She joined other policy experts at a briefing for reporters and congressional staff on Capitol Hill hosted by the Arab-American Institute.
The House members, including Rep. Tom Campbell, California Republican, sent a letter to President Clinton yesterday calling on the administration to "re-examine the intended goals and the actual effects of these sanctions."
"Congressman Campbell feels we need to take a step back and re-examine the sanctions regime," said Suhail Khan, spokesman for Mr. Campbell, the only Republican to join with the Democrats. "Mr. [Saddam] Hussein is using the economic sanctions as an excuse not to feed those who are suffering," he said.
The United Nations imposed the sanctions after the Aug. 2, 1990, invasion and they cannot be lifted until U.N. weapons inspectors declare Iraq free of weapons of mass destruction.
Iraq is permitted to sell $5 billion worth of oil every six months. But the sanctions have prevented Iraq from importing the materials necessary to rebuild the oil infrastructure that was destroyed in the 1991 bombing of Iraq, humanitarian workers have argued.
Iraq says about 1.5 million children have died in the past seven years from disease and malnutrition directly attributed to the sanctions.
"Sanctions are not the clean alternative to war that we thought they were," said Khalid Elgindy, who delivered humanitarian aid to Iraqis in May with a U.S. group called the International Relief Association.

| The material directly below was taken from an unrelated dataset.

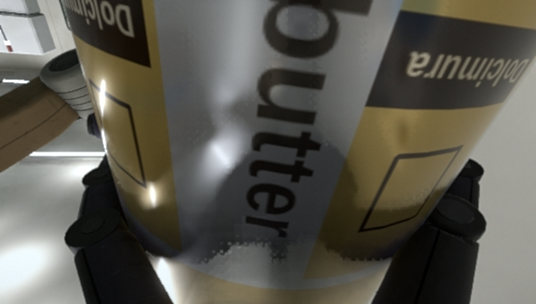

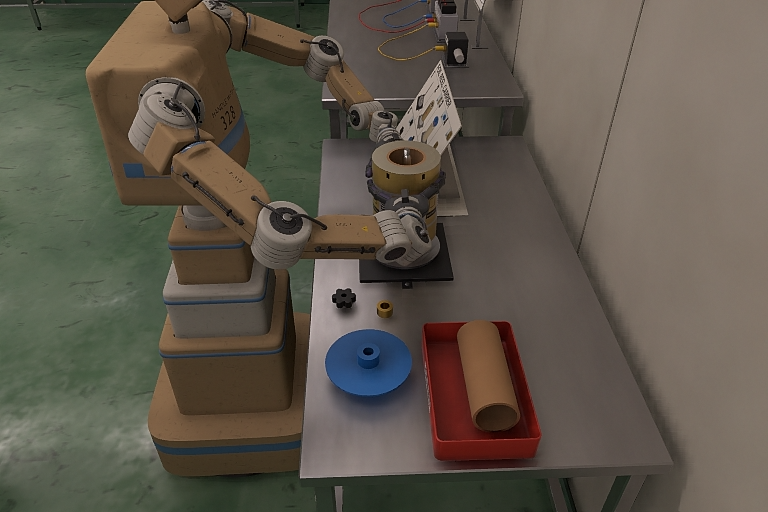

"More people have died as a result of the sanctions in the last eight years than died during the allied bombing in 1991," he told reporters. He said 1 million people had died since the sanctions were imposed.
The United States opposes ending the sanctions.
The power to lift the sanctions lies solely with Iraq, P.J. Crowley, a National Security Council spokesman, said in a telephone interview.
"We've carefully sponsored a sanctions regime intended to aid the Iraqi people without aiding Hussein," he said.
Congress is beginning to rethink the effectiveness of sanctions, which have become a U.S. foreign policy tool. Sanctions automatically leveled against India and Pakistan because of their nuclear tests in May have forced Congress to re-examine the wisdom of using them.
Congress overwhelmingly voted last week to waive the sanctions to allow Mr. Clinton other diplomatic options.
Also, Senate Majority Leader Trent Lott of Mississippi has formed a committee to review sanctions legislation and congressional approach to foreign policy.
The letter from the 34 members of Congress, the latest congressional attack on sanctions, led by Rep. John Conyers Jr., Michigan Democrat, calls on the administration to "de-link economic sanctions on Iraq, which have been a political and humanitarian failure, from military sanctions."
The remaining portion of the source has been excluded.